Burnt Mountain is written in Rivers Siddons customary eloquent style, urging the reader along with irresistible prose, creating characters we care about. Her characters lives evolve into the stories that are guaranteed to haunt us long after we are done reading, a hallmark of an excellent writer, IMHO.
One factor that makes her novels stand out is in the development of the plot.While the first part of the novel relates the background of the characters lives, Siddon's special ability lies in throwing a twist into the plot of an otherwise well-told but not unconventional story. Suddenly, we find ourselves not only wondering just when it all changed but how the author managed to pull the different facets of the story together to accomplish this gradual but decisive move. Now, the characters are faced with a dilemma.

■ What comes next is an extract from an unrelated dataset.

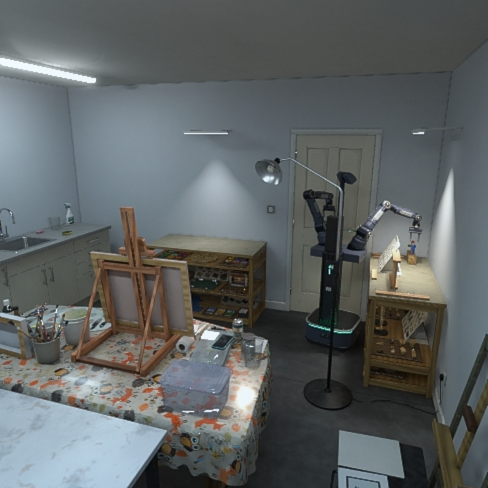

I enjoy Rivers Siddons' skill and style but mostly I like that the climax of her books grab the reader without ringing false. A lesser writer would fall short at the attempt. Reaching for an exciting climax can appear stilted. Our lives don't play out that way. If they did we wouldn't have to read. Rivers Siddons gives us characters whose lives while believable conspire to intrigue us, managing to create a story and ending that defies the banal by being unusual and suspenseful.

Having said all of this about Anne Rivers Siddons writing, I do feel that Burnt Mountain is not one of her best novels, to date, but she has more than made up for that in her prior books, any of which I would recommend.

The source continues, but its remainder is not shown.